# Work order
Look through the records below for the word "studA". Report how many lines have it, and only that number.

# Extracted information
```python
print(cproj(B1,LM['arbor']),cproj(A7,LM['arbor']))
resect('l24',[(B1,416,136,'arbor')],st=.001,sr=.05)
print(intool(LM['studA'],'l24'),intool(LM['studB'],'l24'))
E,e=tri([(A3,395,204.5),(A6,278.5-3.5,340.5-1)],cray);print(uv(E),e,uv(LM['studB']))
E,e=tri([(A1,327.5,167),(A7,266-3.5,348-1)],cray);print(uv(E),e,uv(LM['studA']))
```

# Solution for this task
2